I am so worried that she will have a bad fall or illness requiring major surgery and end up in a hospital who will only release her to a nursing home and she will be stuck in her worst case scenario anyway.

I am begging her to buy a vacation condo or house near me (she has plenty of money) that she could airbnb sometimes and come stay in a month or two a year. Then she could start to build community here and if she needs additional help it would be easier to convince her to move here more permanently but the only thing she really wants is to live with my brother except she hates his wife and they live overseas and she is afraid of brown people.
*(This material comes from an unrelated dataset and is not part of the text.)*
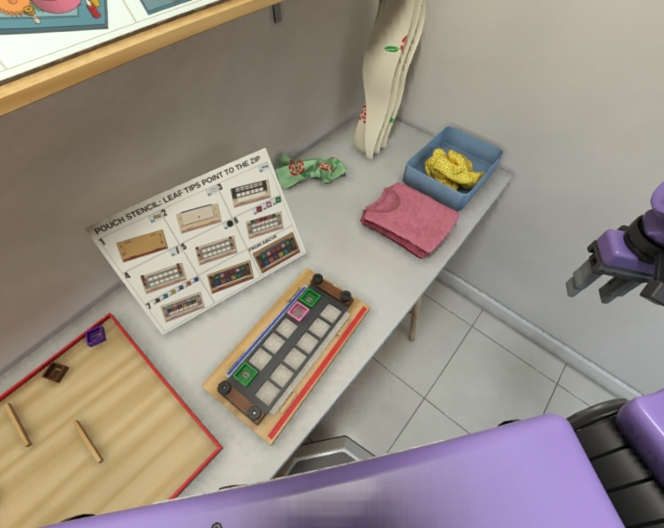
So she wants what’s impossible, right?
Ask her to come live with you (without following through on it of course) and see if she finds an excuse not to.

I think some people are so stubborn that they actually prefer to go in a terrible fashion but not give up their lifestyle. In case of my mother it was mental illness (hoarding), some people are just stubborn and not ill except probably cognitive decline.
I’ve left my mother to her own devices after she declared my brother the enemy of the people when he tried to help her in a pretty dire situation and dared to misplace some of her precious hoard.
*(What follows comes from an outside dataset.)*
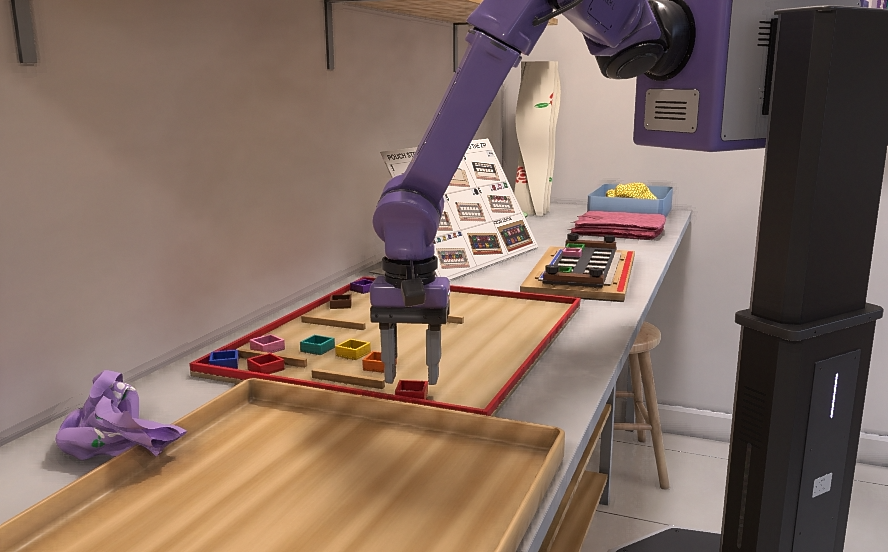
I suggest you stop worrying about your mother, who isn’t thinking of you or trying to make your life easier. She clearly knows what she wants and what she doesn’t want. Let her have it.
Anonymous
Anonymous wrote:I am the expensive private aids who fall
asleep for $30 an hour, and I am also their supervisor who doesn’t reply to phone calls or texts about the situation. (I love this thread, will be back tmrw with more!)


Did anything happen while they were sleeping?
Anonymous
Anonymous wrote:I'm "only wants to talk about science 24/7 with anyone within earshot" because I am a bored and literally demented PhD. Though I am Pre-Boomer.
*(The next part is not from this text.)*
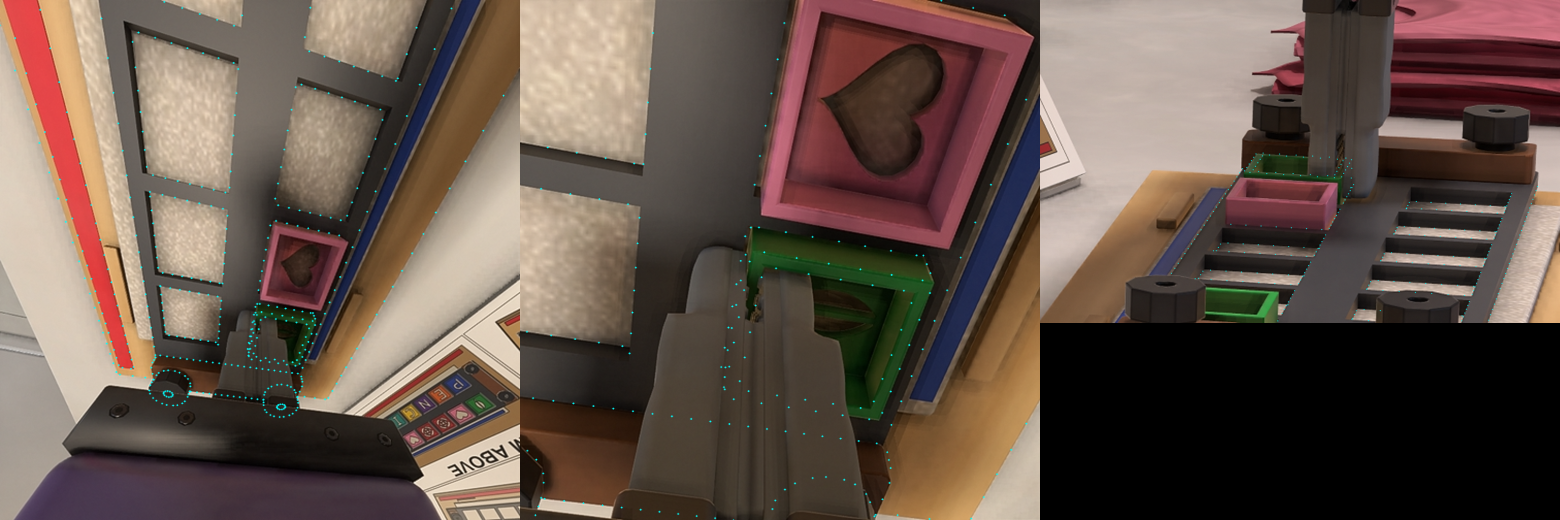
Ha! That’s my father except not demented and not PhD but probably on the spectrum. Can’t change a lightbulb (claimed that he did and I believed him and threw away the lamp I thought was the issue; turns out he didn’t change the bulb after all) but will pretend he is an expert on the Russian revolution. It’s literally 90% of what he talks about, plus Marxism. Any piece of news is interpreted from the POV of Marxism and Bolshevism and such. It is extremely strange, especially coupled with helplessness in daily tasks.
Anonymous
Anonymous wrote:
Anonymous wrote:I'm your inheritance being eaten up by greedy nursing homes that fleece seniors.


I'm the inheritance that went to your sibling because they made sure mom changed the will to leave them everything after they moved in with her.


Sorry that happened.
Never take the eyes off someone who moves in with an elderly person of means. Very common occurrence
Anonymous
Anonymous wrote:I’m the hoarded mess in the unfinished basement of my IL’s house of 45 years. MIL with dementia is allowed full unfettered access to the basement and picks her way up and down these stairs several times a day to “look around.” I’m the scolding, controlling DIL who recommended door locks, alarms and suggesting professional care be brought in … over a year ago.


I mean… maybe it’s all meant to be. I had to let go of so much common sense when dealing with my own parents.